« The Fly did not like the close in Shanghai, Wed., May 24, 2006, 12:58 PM | Main | About stock promotion and promoters, Wed., May 24, 2006, 3:46 PM »
May 24, 2006
McManus not as bearish as others, Wed., May 24, 2006, 1:11 PM
Apparently Tom McManus of Banc of America Securities, one of my points of light, is increasing his exposure to equities because he believes that traders have become too bearish. A reader sent us a summary of his take on the CNBC interview.
Bill- For a while now I've been trying to keep track of the public comments of Tom McManus and I thought you may be interested in reading my summary of what he had to say yesterday on CNBC.Keep up the great work and believe me, your teaching is helping. As a graduate of a small liberal arts school in the Pacific Northwest I've learned more about the markets in the past year reading your posts than I would have in 10 years of college. Speaks somewhat to my schooling but speaks more to what you are trying to, and are actually, accomplishing. / "B"
Tom McManus (Bank of America Chief Equity Strategist) on CNBC's Squawk Box 5/23/06:
Correction or Pause?
Adding to his equity allocation to 60% from 55%, 65% would be normal.
"Over past 5 years we've been as low as 50% and as high as 75%. We were at 75% in late 2002 and early 2003 at the bottom of the bear market. Now we have some problems with valuation, we have some problems with liquidity which I think is drying up a little bit at the margin. But even so we've seen a huge outpouring of bearish sentiment; we've seen a huge increase in hedging. We've seen momentum investors reducing their exposure as the market averages get closer to break even on the year and we think that there is a little opportunity for a bounce here and for us to get another look to reassess what we think is going to be a deceleration in profits in the second half of the year."
50% equity allocation at the beginning of '02 was the lowest equity allocation.
Started to reduce our weighting at the beginning of '04. Cut it four times in '04, boosted once in April '05 when we had a sharp sell-off like this one.
Think there is a slow down coming in the US because of the housing market. Think that profits will ultimately determine where stocks go in 2006.
As averages move to break even or down on the year we tend to see a lot of investors move to reducing their exposure. Huge increase in put / call ratios, volatility indicators.
We saw some very happy readings on sentiment at the beginning of the year, we've seen some of those deteriorate but not to the point that you would see them at the bottom of the bear market by any stretch of the imagination.
Quite possibly more work to do on the downside. Global pullback is putting downward pressure on a lot of indexes.
Large Cap sustainable growth companies here in the US represent very good value when compared to bonds and when compared to the broad market.
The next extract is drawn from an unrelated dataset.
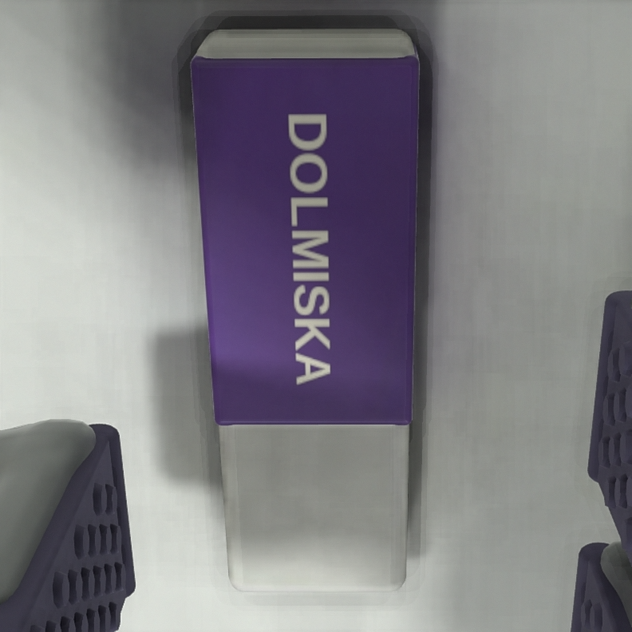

Looking out 2-3 years into the future I think some of these stocks that have seen massive multiple contraction over the past 6 years represent good value, especially when we compare them to bonds.
If you look back to the beginning of 2000, the crack in tech and telecom provided the see-saw bounce for the small and mid-caps that we underperforming before then.
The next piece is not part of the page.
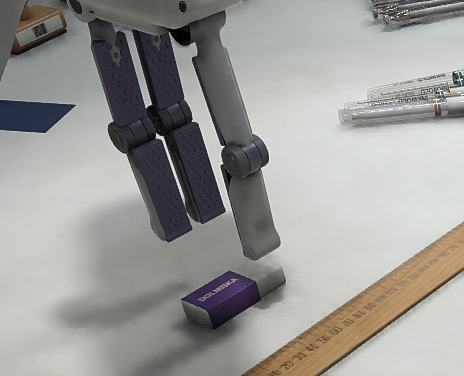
Thinks that CPI underestimates increase in the cost of living. Thinks that the CPI could run hotter.
Where does the Fed need to go?: Should be data dependent, shouldn't make up their minds until they sit around the data.
Big Caps: April 1999, small and mid caps stocks bottomed relative to big cap stocks. 7 years into that out performance. Last time we saw such a big out performance was in the 70's. That also happened to be the last time we saw such a big up move in commodities. These two moves are related to the froth. The froth is definitely in the commodities, the metals. Institutions embracing commodities. Don't know how long it will go on but it is clearly related.
Like Don Coxe, I find Tom McManus to be an excellent strategist. Both work for major Wall Street firms. So, there is nothing wrong with Wall Street -- if you know where to turn.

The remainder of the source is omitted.